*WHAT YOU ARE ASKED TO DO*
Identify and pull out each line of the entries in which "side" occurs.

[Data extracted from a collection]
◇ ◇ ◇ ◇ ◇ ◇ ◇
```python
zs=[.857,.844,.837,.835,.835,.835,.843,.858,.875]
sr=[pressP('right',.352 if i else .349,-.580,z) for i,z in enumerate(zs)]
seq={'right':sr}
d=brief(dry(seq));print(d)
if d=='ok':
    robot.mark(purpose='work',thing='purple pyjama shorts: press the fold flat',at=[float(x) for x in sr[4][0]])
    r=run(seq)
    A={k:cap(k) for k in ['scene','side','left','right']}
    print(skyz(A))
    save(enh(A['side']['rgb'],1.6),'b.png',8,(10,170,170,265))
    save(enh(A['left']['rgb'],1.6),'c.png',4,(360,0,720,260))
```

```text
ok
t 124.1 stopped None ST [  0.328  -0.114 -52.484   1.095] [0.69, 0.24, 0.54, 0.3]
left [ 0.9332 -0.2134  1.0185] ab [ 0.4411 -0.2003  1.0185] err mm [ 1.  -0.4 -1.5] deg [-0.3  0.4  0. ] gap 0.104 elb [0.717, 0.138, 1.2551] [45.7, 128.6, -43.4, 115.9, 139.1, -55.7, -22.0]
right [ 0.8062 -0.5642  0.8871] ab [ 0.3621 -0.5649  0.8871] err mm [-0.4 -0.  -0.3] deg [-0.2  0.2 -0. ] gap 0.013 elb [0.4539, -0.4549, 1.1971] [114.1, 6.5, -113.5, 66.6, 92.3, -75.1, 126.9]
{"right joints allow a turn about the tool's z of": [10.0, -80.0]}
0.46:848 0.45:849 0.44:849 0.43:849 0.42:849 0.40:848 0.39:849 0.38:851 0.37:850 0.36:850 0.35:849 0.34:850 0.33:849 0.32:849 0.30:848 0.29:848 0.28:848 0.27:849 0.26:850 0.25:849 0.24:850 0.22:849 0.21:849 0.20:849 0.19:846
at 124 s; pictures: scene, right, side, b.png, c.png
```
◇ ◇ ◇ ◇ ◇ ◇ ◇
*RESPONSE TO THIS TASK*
    A={k:cap(k) for k in ['scene','side','left','right']}
    save(enh(A['side']['rgb'],1.6),'b.png',8,(10,170,170,265))
at 124 s; pictures: scene, right, side, b.png, c.png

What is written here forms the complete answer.